Arkansas is the only state to lock people out of coverage for noncompliance for up to nine months. In Indiana and New Hampshire, those who lose coverage for failing to comply can have it restored immediately upon coming into compliance.
The policy has not yet been implemented anywhere but Arkansas, and while the Trump administration has approved four states’ requests, Medicaid work requirements are facing legal challenges. A federal judge in Washington, D.C., blocked a similar work requirement in Kentucky from taking effect in July. Lawyers at the National Health Law Program, Legal Aid of Arkansas, and the Southern Poverty Law Center have filed a suit in the same court to stop Arkansas’ requirement, arguing the Trump administration exceeded its authority when it approved the measure.
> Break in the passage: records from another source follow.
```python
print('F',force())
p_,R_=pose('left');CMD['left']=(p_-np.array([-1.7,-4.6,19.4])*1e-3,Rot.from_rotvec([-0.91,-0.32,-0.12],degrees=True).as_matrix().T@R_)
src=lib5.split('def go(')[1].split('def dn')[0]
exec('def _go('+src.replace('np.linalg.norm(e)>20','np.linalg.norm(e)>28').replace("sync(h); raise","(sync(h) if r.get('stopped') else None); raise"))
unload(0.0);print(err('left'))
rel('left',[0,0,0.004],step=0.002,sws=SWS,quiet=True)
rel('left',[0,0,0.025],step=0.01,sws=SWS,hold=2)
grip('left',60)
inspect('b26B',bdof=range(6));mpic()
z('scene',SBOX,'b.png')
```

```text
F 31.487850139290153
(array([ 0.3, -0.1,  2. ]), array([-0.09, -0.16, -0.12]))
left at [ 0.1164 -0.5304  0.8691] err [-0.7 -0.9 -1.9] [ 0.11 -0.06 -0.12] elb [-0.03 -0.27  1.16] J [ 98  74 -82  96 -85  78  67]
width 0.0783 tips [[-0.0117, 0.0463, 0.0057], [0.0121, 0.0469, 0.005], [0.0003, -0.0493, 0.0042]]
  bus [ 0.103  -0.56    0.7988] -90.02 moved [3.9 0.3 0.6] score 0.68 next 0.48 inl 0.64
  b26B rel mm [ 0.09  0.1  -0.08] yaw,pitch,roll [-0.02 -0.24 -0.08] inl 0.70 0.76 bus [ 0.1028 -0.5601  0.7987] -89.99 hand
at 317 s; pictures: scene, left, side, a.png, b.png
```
Not only will this policy affect the thousands of recipients who have lost coverage, but that drop in the state’s insured rate will have an effect on the state’s hospitals, the economy, and public health, Tritt said.
“The ER is not the place for routine care. We want to do in our emergency departments what should be done and when Arkansans have coverage options then they are being seen in the right place at the right time with the appropriate health care provider, and that is what makes everyone healthier,” Tritt said. “Even if those 4,500 patients [who lost coverage] don’t come to the ER they could be putting off much needed care and in turn, when they do receive care, it costs them and the system more. They are not able to maintain health.”